Prognosis sifilis kongenital dini baik. Pada yang lanjut, prognosis tergantung pada kerusakan yang sudah ada.
BAB II
ASUHAN KEPERAWATAN
1. Pengkajian
a. Pemeriksaan fisik
• Keadaan umum
• Kesadaran, status gizi, TB, BB, suhu, TD, nadi, respirasi
b. Pemeriksaan sistemik
Kepala (mata, hidung, telinga, gigi&mulut), leher (terdapat perbesaran tyroid atau tidak), tengkuk, dada (inspeksi, palpasi, perkusi, auskultasi), genitalia, ekstremitas atas dan bawah.
c. Pemeriksaan penunjang
• Pemeriksaan laboratorium (kimia darah, ureum, kreatinin, GDS, analisa urin, darah rutin)
2. Diagnosa Keperawatan & Intervensi
a. Nyeri kronis b.d adanya lesi pada jaringan
Tujuan: nyeri klien hilang dan kenyamanan terpenuhi
Kriteria:
• Nyeri klien berkurang
• Ekspresi wajah klien tidak kesakitan
• Keluhan klien berkurang
Intervensi:
• Kaji riwayat nyeri dan respon terhadap nyeri
• Kaji kebutuhan yang dapat mengurangi nyeri dan jelaskan tentang teknik mengurangi nyeri dan penyebab nyeri
• Ciptakan lingkungan yang nyaman (mengganti alat tenun)

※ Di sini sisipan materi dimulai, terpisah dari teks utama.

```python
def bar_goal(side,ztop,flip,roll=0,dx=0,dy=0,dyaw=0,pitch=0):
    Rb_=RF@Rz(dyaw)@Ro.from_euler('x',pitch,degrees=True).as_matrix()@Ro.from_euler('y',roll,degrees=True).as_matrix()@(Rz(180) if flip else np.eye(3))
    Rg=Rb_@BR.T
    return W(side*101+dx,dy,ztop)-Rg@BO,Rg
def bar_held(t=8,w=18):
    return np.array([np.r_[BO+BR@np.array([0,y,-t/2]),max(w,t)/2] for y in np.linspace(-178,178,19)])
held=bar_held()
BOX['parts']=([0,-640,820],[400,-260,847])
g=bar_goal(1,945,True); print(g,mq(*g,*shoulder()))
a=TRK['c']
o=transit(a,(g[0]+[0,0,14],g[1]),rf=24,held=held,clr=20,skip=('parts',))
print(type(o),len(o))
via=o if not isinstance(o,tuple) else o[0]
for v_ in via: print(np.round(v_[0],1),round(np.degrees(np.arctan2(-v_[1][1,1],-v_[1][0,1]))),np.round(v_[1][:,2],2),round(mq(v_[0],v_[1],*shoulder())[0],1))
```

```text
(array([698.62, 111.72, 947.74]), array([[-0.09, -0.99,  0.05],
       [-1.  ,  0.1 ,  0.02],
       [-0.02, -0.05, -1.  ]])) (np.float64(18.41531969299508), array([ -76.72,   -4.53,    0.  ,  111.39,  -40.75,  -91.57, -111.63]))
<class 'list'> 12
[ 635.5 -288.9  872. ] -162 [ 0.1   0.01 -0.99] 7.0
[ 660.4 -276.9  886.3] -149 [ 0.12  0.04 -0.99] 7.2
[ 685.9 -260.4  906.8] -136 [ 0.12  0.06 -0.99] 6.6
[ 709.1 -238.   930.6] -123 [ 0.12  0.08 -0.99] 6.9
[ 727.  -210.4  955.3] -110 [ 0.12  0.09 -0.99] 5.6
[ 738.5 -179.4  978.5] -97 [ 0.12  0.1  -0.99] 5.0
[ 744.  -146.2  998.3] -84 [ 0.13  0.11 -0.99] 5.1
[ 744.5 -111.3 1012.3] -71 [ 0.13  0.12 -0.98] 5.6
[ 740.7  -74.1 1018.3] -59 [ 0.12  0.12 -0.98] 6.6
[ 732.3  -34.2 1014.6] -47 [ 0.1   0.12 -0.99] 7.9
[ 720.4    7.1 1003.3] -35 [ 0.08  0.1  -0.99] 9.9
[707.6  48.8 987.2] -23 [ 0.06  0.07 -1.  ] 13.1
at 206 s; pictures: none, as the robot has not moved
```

• Kurangi stimulus yang tidak menyenangkan
• Kolaborasi dengan dokter dalam pemberian analgetik
b. Hipertermi b.d proses infeksi
Tujuan: klien akan memiliki suhu tubuh normal
Kriteria:

• Suhu 36–37 °C
• Klien tidak menggigil
• Klien dapat istirahat dengan tenang
Intervensi:
• Observasi keadaan umum klien dengan tanda vital tiap 2 jam sekali
• Berikan antipiretik sesuai anjuran dokter dan monitor keefektifan 30-60 menit kemudian
• Berikan kompres di dahi dan lengan
• Anjurkan agar klien menggunakan pakaian yang tipis dan longgar
• Berikan minum yang banyak pada klien
c. Cemas b.d proses penyakit
Tujuan: cemas berkurang atau hilang
Kriteria:
• Klien merasa rileks
• Vital sign dalam keadaan normal
• Klien dapat menerima dirinya apa adanya
Intervensi:
• Kaji tingkat ketakutan dengan cara pendekatan dan bina hubungan saling percaya
• Pertahankan lingkungan yang tenang dan aman serta menjauhkan benda-benda berbahaya
• Libatkan klien dan keluarga dalam prosedur pelaksanaan dan perawatan
• Ajarkan penggunaan relaksasi
• Beritahu tentang penyakit klien dan tindakan yang akan dilakukan secara sederhana.